The bill also includes a penalty provision to enforce compliance. While the bill does not affect an insured’s right to sue for bad faith based on the insurer’s refusal to accept a settlement demand, the bill penalizes those claimants who fail to comply with the bill’s requirements. If a claimant makes a time-limited demand that does not meet the bill’s requirements, the demand will be inadmissible in any future bad faith claim.
The second component of House Bill 339/714 reforms Section 537.065. Currently, any insurer in Missouri that issues a coverage declination or reserves its right to deny coverage, although providing its insured with a defense, faces the risk of a Section 537.065 agreement. These agreements, as a matter of Missouri public policy, authorize collusion between the insured and the claimant and result in uncontested judgments that far exceed the claim’s reasonable settlement value by depriving the insurer of any right to participate in the insured’s defense.
Moreover, judgments following Section 537.065 agreements often include findings of fact and conclusions of law that are drafted with the objective of defeating the insurer’s coverage defenses in the coverage litigation that typically follows a judgment entered under the statute. As held by the Missouri Supreme Court, an insurer is bound by the facts found by the trial court and has no right to relitigate the issues of liability or damages or those facts decided by the trial court that directly impact the insurer’s coverage position.
As a practical matter, Section 537.065 agreements and the judgments that have followed these agreements have operated to deprive insurers of any meaningful way to limit their exposure or litigate their coverage position.

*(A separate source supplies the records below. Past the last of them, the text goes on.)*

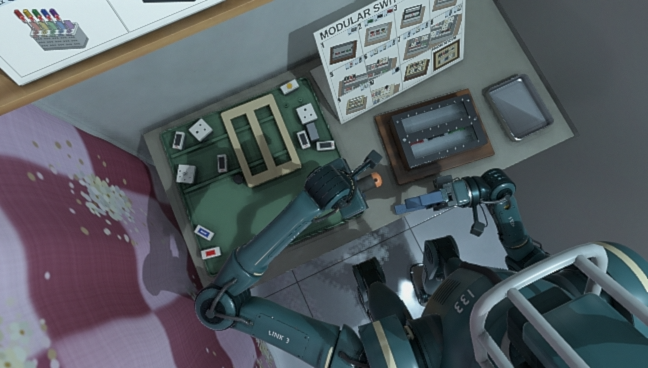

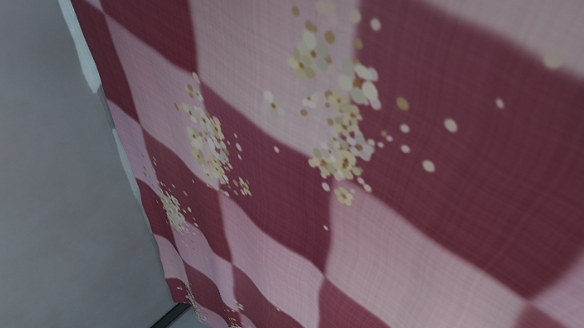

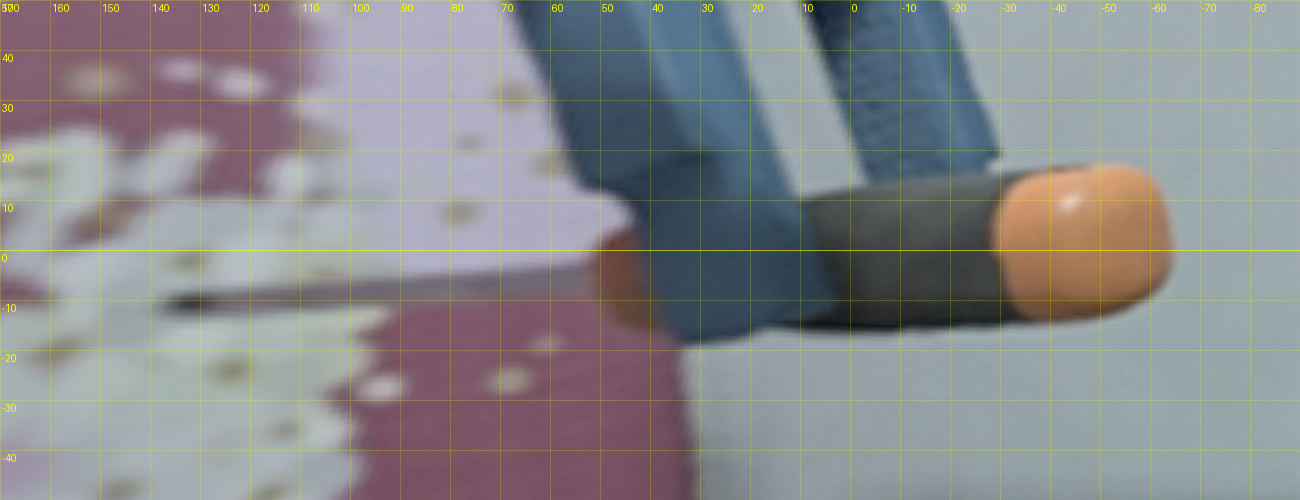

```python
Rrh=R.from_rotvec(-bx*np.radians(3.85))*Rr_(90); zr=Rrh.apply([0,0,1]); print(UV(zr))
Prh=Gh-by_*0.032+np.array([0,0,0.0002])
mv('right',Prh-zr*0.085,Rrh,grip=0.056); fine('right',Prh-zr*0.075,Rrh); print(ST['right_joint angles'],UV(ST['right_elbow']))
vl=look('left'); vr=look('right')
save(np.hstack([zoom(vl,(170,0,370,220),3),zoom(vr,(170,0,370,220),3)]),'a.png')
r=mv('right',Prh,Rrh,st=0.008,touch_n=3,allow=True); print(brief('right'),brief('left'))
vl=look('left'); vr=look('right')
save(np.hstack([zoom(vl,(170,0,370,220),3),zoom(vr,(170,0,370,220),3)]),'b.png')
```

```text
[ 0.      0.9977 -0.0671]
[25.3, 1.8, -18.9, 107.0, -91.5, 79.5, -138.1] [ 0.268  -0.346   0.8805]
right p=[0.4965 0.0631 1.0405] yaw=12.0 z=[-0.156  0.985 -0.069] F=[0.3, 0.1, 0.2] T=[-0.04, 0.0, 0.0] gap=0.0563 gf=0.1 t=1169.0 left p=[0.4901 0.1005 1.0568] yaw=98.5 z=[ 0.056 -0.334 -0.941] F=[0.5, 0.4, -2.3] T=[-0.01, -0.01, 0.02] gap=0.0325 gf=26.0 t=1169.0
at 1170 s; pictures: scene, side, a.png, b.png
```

The statute’s chilling effect, thus, resulted in decisions by insurers to provide coverage unconditionally for claims for which they possessed substantial coverage defenses or for which their policies provided no coverage at all. In the end, the insurer’s retention of control over the insured’s defense provided the best means for the insurer to avoid potential exposure for extra-contractual liability and the risks and uncertainty of litigating the insurer’s coverage defenses.

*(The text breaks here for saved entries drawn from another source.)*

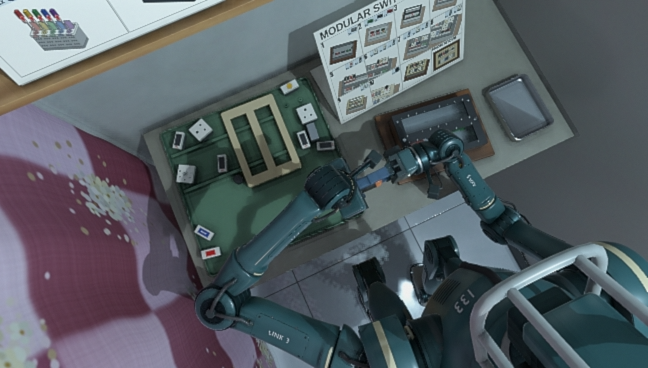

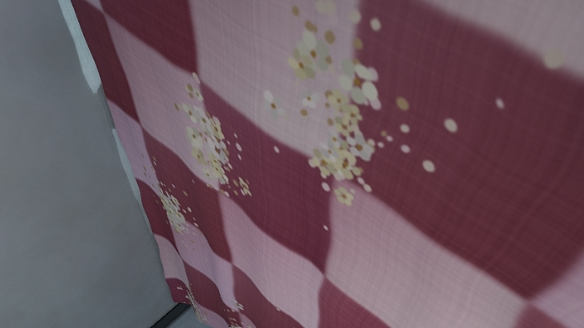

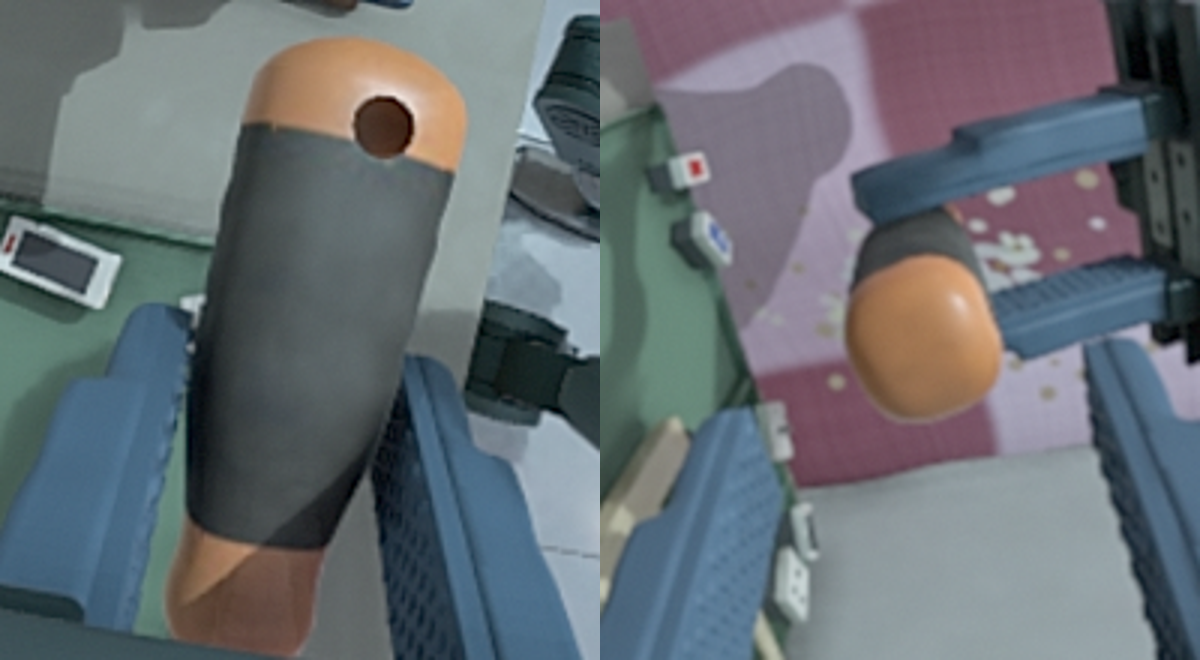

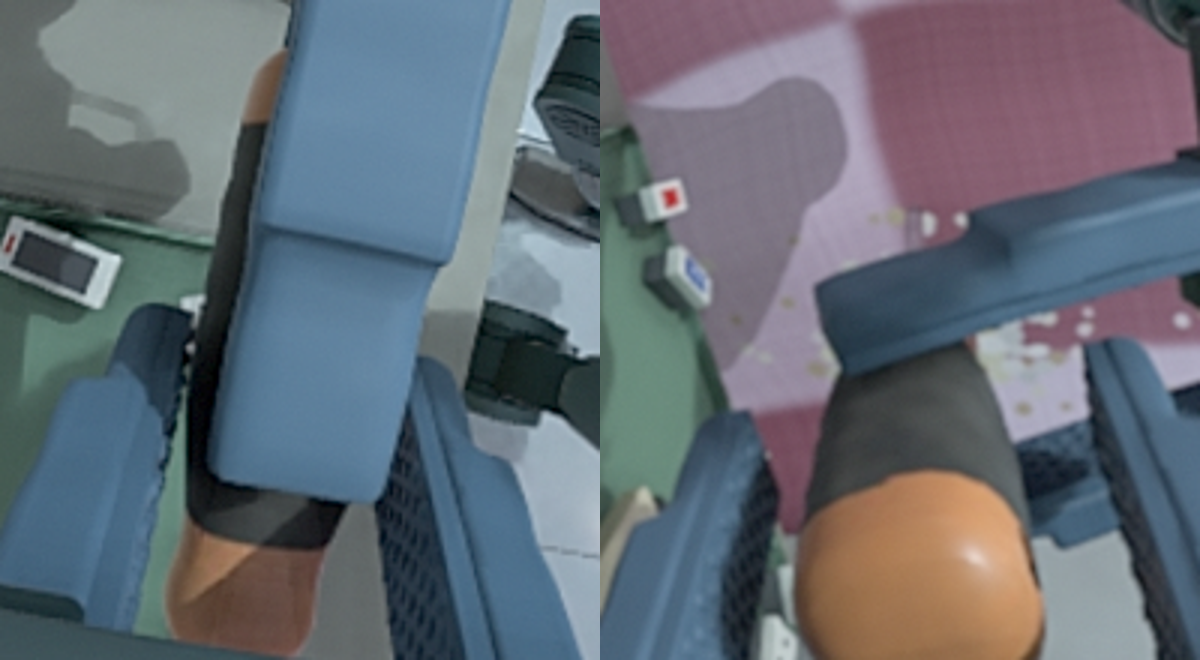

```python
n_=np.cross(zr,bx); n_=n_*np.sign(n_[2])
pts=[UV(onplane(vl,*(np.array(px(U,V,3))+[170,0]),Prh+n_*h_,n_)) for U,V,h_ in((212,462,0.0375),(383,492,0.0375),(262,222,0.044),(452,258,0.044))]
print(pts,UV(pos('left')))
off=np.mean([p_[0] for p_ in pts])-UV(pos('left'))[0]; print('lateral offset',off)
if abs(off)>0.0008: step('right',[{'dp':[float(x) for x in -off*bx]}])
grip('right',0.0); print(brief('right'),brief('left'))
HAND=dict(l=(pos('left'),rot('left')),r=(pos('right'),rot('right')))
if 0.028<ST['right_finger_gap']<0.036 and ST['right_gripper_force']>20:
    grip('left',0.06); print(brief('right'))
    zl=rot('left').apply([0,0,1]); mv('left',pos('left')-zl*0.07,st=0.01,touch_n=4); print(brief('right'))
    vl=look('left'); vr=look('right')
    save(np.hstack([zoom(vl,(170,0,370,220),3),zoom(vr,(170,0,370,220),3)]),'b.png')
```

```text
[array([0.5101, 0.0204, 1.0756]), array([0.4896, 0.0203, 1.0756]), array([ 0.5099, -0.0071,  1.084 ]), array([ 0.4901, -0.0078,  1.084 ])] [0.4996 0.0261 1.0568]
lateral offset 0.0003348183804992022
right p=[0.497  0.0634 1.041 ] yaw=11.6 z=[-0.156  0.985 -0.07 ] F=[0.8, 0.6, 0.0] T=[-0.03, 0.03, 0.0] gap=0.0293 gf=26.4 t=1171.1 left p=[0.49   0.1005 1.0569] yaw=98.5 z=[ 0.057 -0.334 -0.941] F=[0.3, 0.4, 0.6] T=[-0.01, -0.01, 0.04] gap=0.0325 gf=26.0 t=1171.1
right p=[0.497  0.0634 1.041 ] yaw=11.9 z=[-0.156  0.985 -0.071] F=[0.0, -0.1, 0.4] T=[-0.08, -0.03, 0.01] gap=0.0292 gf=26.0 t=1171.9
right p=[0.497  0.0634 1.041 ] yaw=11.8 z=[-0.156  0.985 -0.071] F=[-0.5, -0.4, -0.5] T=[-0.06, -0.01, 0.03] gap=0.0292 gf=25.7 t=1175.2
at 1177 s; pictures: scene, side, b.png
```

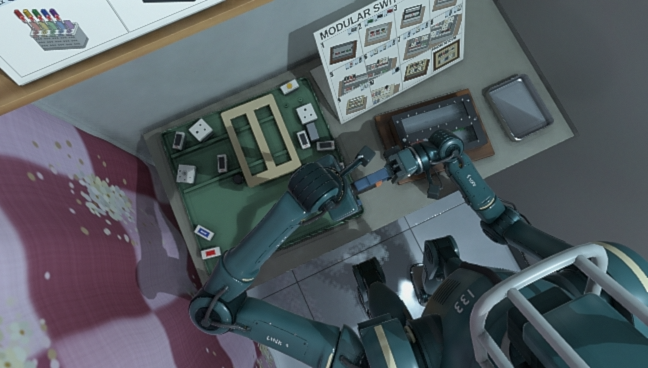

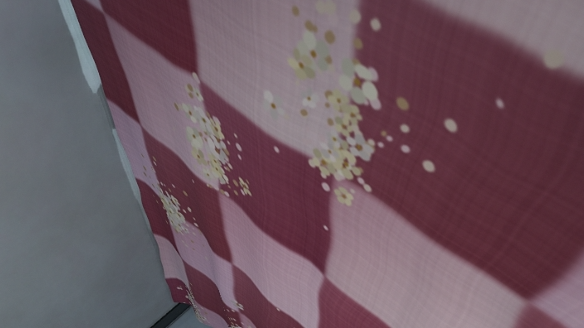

House Bill 339/714 provides some relief from the harshest effects of Section 537.065 practice. The new bill forbids insureds and claimants from entering into Section 537.065 agreements in those cases in which the insurer is providing its insured an unconditional defense. No longer may claimants and insureds resort to a Section 537.065 agreement when the insurer has rejected a settlement demand.

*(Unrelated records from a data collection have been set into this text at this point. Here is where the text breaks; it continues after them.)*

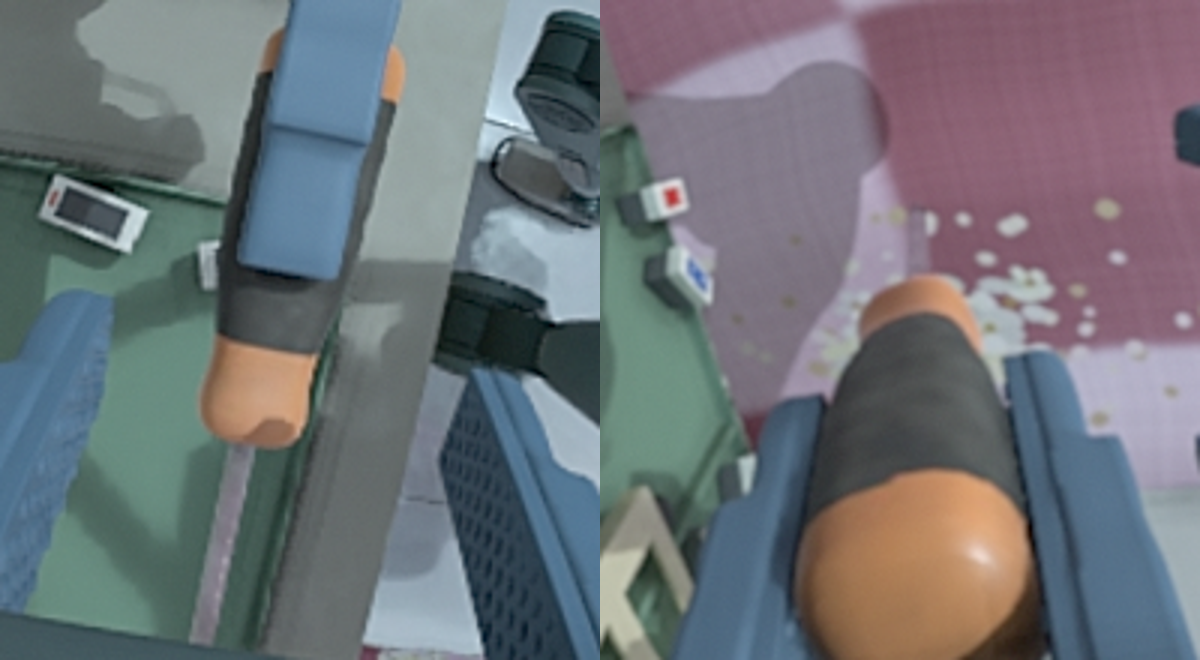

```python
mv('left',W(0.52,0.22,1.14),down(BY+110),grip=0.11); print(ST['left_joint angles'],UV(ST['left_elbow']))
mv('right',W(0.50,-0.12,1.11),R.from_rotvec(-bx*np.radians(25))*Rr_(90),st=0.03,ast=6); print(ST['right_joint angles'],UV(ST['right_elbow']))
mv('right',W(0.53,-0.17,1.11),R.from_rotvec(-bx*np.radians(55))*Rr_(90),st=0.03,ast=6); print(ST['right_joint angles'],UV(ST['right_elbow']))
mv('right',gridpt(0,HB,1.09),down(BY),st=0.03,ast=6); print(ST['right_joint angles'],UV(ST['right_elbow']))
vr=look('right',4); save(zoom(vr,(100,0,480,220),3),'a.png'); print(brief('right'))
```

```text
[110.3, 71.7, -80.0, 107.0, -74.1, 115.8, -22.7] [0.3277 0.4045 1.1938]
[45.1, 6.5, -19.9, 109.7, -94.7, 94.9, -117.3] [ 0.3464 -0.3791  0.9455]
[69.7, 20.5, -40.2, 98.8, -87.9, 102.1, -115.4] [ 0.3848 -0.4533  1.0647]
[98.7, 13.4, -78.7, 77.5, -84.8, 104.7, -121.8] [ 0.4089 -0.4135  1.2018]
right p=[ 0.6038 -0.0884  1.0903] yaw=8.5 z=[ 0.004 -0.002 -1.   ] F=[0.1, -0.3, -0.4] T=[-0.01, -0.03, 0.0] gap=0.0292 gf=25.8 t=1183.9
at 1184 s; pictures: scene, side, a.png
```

House Bill 339/714 also provides redress to insurers in those cases in which Section 537.065 agreements are permitted. No longer may insureds and claimants enter into these agreements without notice to the insurer. Under the bill, 30 days’ notice is required. Further, the bill gives insurers the right to intervene in tort cases brought against their insureds in which their insureds have rejected the insurers’ reservation of rights defense. In the past, Missouri courts were uniform in holding that insurers had no right to intervene.
The Future
House Bill 339/714 has not yet been signed by Missouri’s governor. However, it is anticipated that he will do so, and, thus, the bill will take effect August 27, 2017. Its application will be prospective.
Insurers should be alert to the likelihood that they may face a flood of time-limited demands this summer before the new law takes effect. Claimants’ counsel may take this last opportunity to set up insurers for bad faith under the current law in Missouri that places no controls over time-limited demands.
Also, the bill may be subject to challenge by the claimants’ bar. In particular, the right of intervention may be subject to litigation. The Missouri General Assembly provided no guidance addressing what this new right entails. Do insurers have the right to intervene to defend the claim on the merits after their reservation of rights defense has been rejected, to intervene to litigate the facts necessary to establish their coverage position, or to intervene to seek a stay of the damage action pending a determination of the insurer’s declaratory judgment action? Only the future will tell how Missouri’s appellate courts will decide these questions.